Figure 4. Transcript-level translational control during human neuronal differentiation

(A) Polysome profiles for hESCs, NPCs, day 14 neuronal cultures and day 50 neuronal cultures. RNA was collected from the indicated fractions for TrIP-seq. (B) Two differentially translated transcripts of the MECP2 gene are expressed in 50-day neuronal cultures, which differ in the length of their UTRs and translation level. Bar: mean expression; points: expression in each replicate. (C) Reads from the MECP2 locus. (D) The number of transcript isoforms per gene expressed above 5% of the total gene expression are plotted in different subcellular fractions.

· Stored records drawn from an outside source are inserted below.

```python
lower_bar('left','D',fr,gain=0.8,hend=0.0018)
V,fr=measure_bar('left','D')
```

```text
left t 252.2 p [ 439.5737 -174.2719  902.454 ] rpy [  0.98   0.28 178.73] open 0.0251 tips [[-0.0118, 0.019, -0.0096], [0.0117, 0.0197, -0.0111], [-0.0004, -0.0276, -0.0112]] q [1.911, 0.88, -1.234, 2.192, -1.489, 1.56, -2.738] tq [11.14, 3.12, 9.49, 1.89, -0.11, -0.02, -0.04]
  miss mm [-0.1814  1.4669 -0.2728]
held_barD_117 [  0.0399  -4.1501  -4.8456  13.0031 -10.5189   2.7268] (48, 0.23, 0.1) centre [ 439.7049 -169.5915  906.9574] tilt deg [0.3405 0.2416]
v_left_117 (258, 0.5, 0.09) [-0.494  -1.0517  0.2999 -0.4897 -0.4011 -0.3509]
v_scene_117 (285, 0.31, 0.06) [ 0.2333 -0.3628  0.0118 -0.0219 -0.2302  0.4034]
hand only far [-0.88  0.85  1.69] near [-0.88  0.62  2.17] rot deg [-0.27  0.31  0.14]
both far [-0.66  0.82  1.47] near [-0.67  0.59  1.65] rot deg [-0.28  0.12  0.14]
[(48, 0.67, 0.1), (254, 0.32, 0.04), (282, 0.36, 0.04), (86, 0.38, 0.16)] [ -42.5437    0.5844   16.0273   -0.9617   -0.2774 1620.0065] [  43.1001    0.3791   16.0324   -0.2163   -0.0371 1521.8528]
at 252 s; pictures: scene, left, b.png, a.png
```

Figure 5. Trends in transcript-level translation during human neuronal differentiation

(A) Heatmaps of hierarchical clusterings of transcript isoform expression. See Figure S3B for dendrograms and average plots. (B) Select transcript types are shown for clusters of transcripts that are primarily present in the monosome fraction. Most other transcripts are annotated as protein coding. (C) Contrasting lowly- and highly-translated clusters between cell types identifies transcripts, such as SKP1-004, that are differentially translated between cell types. Bar: mean expression; points: expression in each replicate. (D) The normalized Jaccard similarity of polysome-low and polysome-high clusters between cell types is plotted. See also Figure S3.

Figure 6. 3′ untranslated regions drive differential translation between cell types

(A) The relative length of 3′ UTRs between lowly- and highly-translated transcripts from the same gene increases during differentiation. Error bars: 95% confidence interval, also in (B,C). (B) Relative 3′ UTR length increases for transcripts of the same gene expressed between cell types. (C) 3′ UTR structure, the fraction of 3′ UTRs containing AU-rich elements, and the influence of brain-specific miRNA binding sites increase in 50-day old neuronal cultures, suggesting these features may drive translational repression by 3′ UTRs. (D) Expression changes in select RNA binding proteins that influence either 3′ end selection or post-transcriptional control. See also Figure S4.

Figure 7. Dynamic translational regulation during human neuronal differentiation

Left: A diagram of the approximate dynamics of post-transcriptional regulatory processes during human neuronal differentiation. Cyan: 3′ UTR-mediated translational repression, orange: 5′ UTR-mediated translational repression, black: preferential translation of mRNAs produced by translation-related genes. Right: Mechanisms that contribute to the regulatory processes in center. Individual mRNAs may be subject to regulation by one or many of these mechanisms. Our study and previous work indicates that global translation increases upon differentiation and decreases as neurons mature, shown in a dashed line.